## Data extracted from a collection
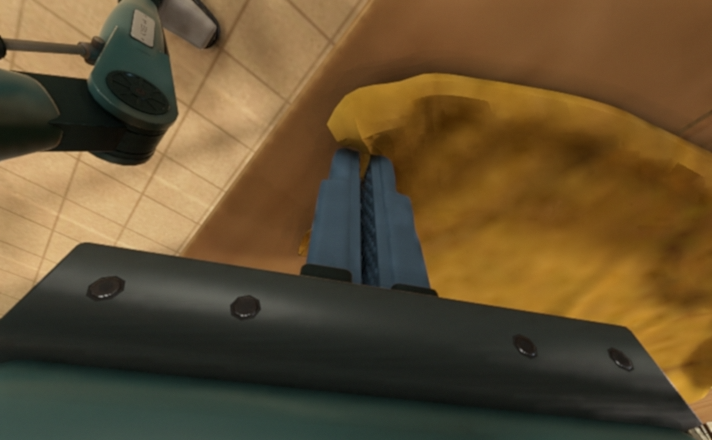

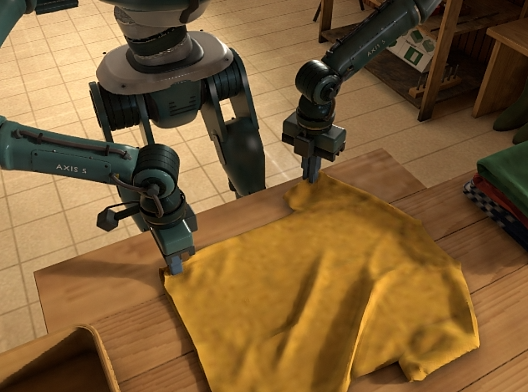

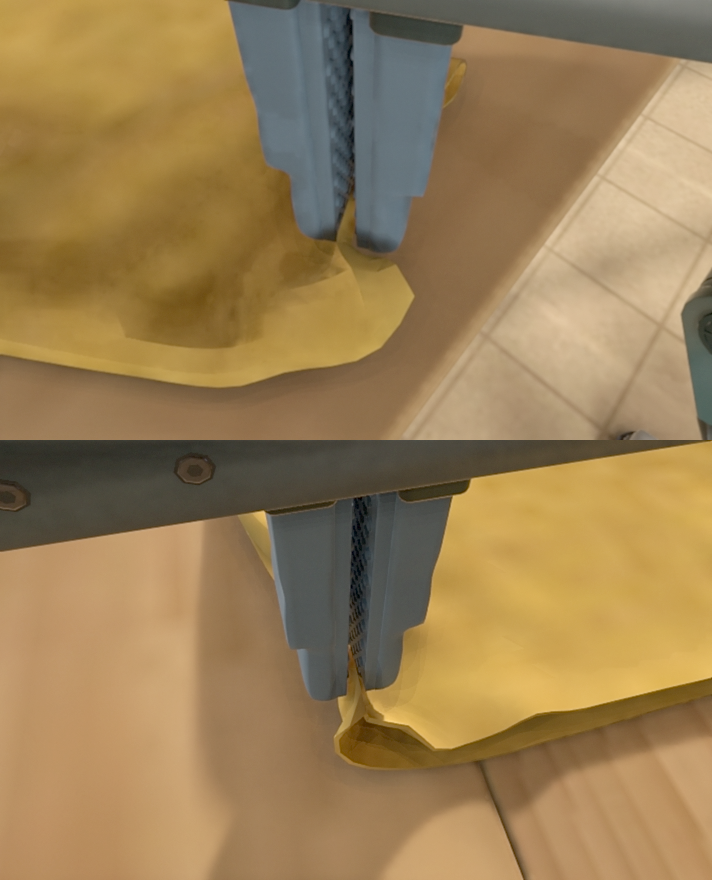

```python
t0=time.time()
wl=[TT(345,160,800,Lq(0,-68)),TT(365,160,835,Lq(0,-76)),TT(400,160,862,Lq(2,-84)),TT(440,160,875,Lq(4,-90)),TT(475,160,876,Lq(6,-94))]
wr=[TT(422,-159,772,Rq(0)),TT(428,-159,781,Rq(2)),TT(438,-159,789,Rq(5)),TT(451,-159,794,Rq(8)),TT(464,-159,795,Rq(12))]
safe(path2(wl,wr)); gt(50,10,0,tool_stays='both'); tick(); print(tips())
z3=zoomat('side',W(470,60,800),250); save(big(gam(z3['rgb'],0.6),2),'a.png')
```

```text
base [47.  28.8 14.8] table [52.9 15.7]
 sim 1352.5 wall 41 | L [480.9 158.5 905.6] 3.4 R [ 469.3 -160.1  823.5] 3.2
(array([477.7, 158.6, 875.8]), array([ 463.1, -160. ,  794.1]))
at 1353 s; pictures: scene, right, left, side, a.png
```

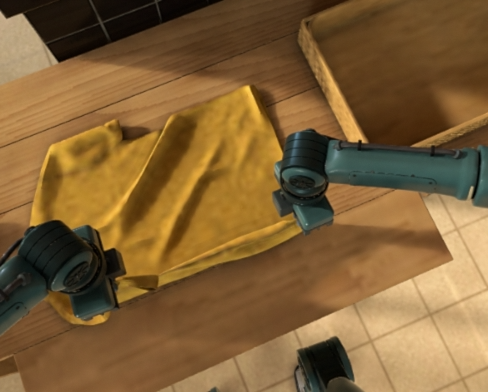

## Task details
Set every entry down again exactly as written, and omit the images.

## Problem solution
```python
t0=time.time()
wl=[TT(345,160,800,Lq(0,-68)),TT(365,160,835,Lq(0,-76)),TT(400,160,862,Lq(2,-84)),TT(440,160,875,Lq(4,-90)),TT(475,160,876,Lq(6,-94))]
wr=[TT(422,-159,772,Rq(0)),TT(428,-159,781,Rq(2)),TT(438,-159,789,Rq(5)),TT(451,-159,794,Rq(8)),TT(464,-159,795,Rq(12))]
safe(path2(wl,wr)); gt(50,10,0,tool_stays='both'); tick(); print(tips())
z3=zoomat('side',W(470,60,800),250); save(big(gam(z3['rgb'],0.6),2),'a.png')
```

```text
base [47.  28.8 14.8] table [52.9 15.7]
 sim 1352.5 wall 41 | L [480.9 158.5 905.6] 3.4 R [ 469.3 -160.1  823.5] 3.2
(array([477.7, 158.6, 875.8]), array([ 463.1, -160. ,  794.1]))
at 1353 s; pictures: scene, right, left, side, a.png
```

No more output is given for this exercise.